We as humans live in fear, guilt and infinite misperceptions. There need not be any fears of feelings for another in addition to your partner, it’s a question of the sensitive way to act them out. Nor should there be a guilt for any feelings or notions of intimacy for anyone wether you, or they, are married and/or in love with another. That’s absurd! Acting it out on the most intimate physical terms is another matter. Conjugal agreements, and the sensitivity with the compassion to them is to live in ‘godliness’.

In the beginning of what is agreed on to be a committed relationship, total communication needs to insure a solid foundation of being as ‘one’ with all possibilities of acting as an individual being in sync with that ‘oneness’. The problem with love that bounces between ‘it’s on, then off, then on, etc.,’ is that it’s conditional, and not the right condition for a likely ‘fidelity of agreement’. Each in conditional love creates a situation where you become ‘infidels’ to each other. Always, and in all circumstances, sensitivity, compassion and communication with the other is imperative to set both on a ‘karmic path’ that opens to more love rather than heartbreak.

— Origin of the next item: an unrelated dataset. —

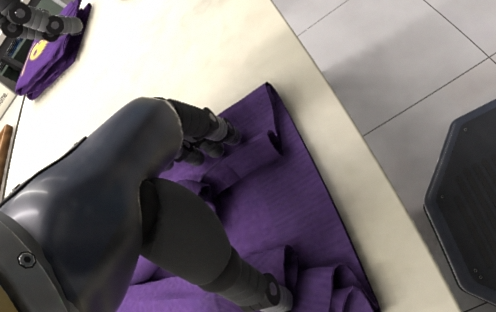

Love that doesn’t meet the wishes of one or the other is love gone astray, perhaps not recoverable, but one never knows. Always love or any semblance of what was, must for good future emotional health, be left in a harmony. Amends should be made for each (or one) for not giving what was originally agreed upon. Making amends is to help you, and the other with a ‘closure’ in as good a level of love energy as possible. Be faithful and loyal to love both within yourself, toward a close recipient of love, as well as everyone. Be in fidelity with love’s manifestations, and always be mindful of communication from the heart. Love has no limits. Be ‘in fidelity’ with love!